I sighed. “It belongs to a
friend. She left it on the table and I picked it up.”

“Did ye now? A rather less
unlikely explanation might be that you had it with you to drop into the leaking
petrol, in case it didn’t catch light. Or you set fire to a newspaper that you
then dropped down onto the wreck.”

“That’s ridiculous. Ask the
officer who came up behind me. There was no time for that. Besides, how could I
have known I was going to be ambushed?”

“Mebbe you planned the whole
thing?”

I said nothing. There were a few
moments of silence during which Fulford must have realised how crazy his
premise sounded. “Which reminds me,” he went on. “Last Wednesday evening, two
days ago, a man was shot to death in Carnell Street. A small-time gangster, a
known associate of members of Sean Boyd’s circles.”

“So?”

“We did not find a weapon, or
anything much to give us an idea of who might have been responsible. There was
a Beretta handgun which had been fired recently, but the only handprints on it
belonged to the deceased.”

“Sounds like an underworld
dispute,” I said.

“In Canterbury? This isnae
Brixton or Peckham in London, or Moss Side in Manchester, this is a peaceful
cathedral town!
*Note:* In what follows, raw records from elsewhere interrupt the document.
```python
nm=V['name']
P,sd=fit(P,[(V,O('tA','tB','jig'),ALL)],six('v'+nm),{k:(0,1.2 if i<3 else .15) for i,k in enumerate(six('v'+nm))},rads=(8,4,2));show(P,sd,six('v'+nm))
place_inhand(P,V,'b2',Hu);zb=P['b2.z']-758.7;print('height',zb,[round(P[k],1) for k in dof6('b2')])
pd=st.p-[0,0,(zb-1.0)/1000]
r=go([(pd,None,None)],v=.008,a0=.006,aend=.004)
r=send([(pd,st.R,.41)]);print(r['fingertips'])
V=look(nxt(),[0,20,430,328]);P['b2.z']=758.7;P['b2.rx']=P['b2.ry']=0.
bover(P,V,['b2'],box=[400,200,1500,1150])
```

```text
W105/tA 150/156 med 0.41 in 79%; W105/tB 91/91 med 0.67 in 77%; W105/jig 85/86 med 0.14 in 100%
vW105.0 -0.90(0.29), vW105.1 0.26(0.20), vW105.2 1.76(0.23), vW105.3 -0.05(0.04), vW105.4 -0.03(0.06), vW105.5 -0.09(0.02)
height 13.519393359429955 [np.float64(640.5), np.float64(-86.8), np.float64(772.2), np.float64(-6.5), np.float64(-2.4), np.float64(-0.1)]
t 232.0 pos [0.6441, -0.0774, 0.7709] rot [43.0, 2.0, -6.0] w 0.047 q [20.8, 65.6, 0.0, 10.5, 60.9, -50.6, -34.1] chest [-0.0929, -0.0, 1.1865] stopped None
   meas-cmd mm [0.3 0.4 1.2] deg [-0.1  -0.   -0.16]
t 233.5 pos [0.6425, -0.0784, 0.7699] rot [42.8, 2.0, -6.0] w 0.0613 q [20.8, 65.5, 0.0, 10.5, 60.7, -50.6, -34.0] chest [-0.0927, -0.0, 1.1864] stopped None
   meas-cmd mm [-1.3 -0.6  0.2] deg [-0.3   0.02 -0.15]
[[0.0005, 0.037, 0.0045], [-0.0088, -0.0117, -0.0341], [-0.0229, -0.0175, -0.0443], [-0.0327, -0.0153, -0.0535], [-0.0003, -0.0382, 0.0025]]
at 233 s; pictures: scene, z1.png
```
The worst trouble we normally get is the university students
getting pissed and fooling around. We’re not used to gang warfare.”

“Times change.”

“Which brings me back to my
point. We found some CCTV footage of the moments before it happened. A man
being pursued by this hired killer. The man was the same height and build as
you.”

I said nothing.

“And the handgun belonging to the
murdered man was found at the bottom of some steps leading to a cellar. Just
below there we found some blood. A different blood group to that of the
murdered guy.”

Then I remembered: the wound to
the back of my hand. I had bled quite a lot that night.

“Would you have any objection to
giving us a sample of your DNA, Mr Lockwood?”

“None at all.” I had no choice.
Refusal would have made me look even more guilty. All I could hope was that
he’d been bluffing.

After three hours they let me go,
having taken a long detailed statement. The one good thing that happened
afterwards was that the local garage was able to fix my car so it was driveable
– the front wing was damaged, but the lights were repaired. I’d already
contacted my motor insurance, and where I stood regarding costs for the damage
to the house and its fence, I had no idea, but there was no point in worrying.

As I pulled up outside my house I
was on the point of exhaustion. Of course there was a risk going back to my
house after what had happened, but Sean Boyd was hardly likely to attack me so
soon again after the day’s occurrences. Besides, there were so many police in
the area after the event, they would be crazy to strike again so soon. Maybe,
at long last, they’d finally give up. There was a woman sitting in a car
outside, and when I walked up the front path, she opened the door and got out.

“Mr Lockwood?” she asked.

“Yes?”

“I’m Caroline Lawrence. Do you
remember me?”

I hadn’t seen Caroline, the woman
whom I’d nearly run over when she was running away from the Bible Killer, since
the night I’d been to the hospital on my abortive attempt to visit her, the
night when I’d first met Lucy. It seemed like an eternity away.

She was wearing a long brown coat
with a fur collar. Her face was as I remembered it: fairly unremarkable except
for very dark eyes, accentuated by mascara, beneath the fringe of silky blonde
hair. Regular features, the nose slightly longer than you might expect,
slightly pointed, and curiously attractive, though I’d not noticed before.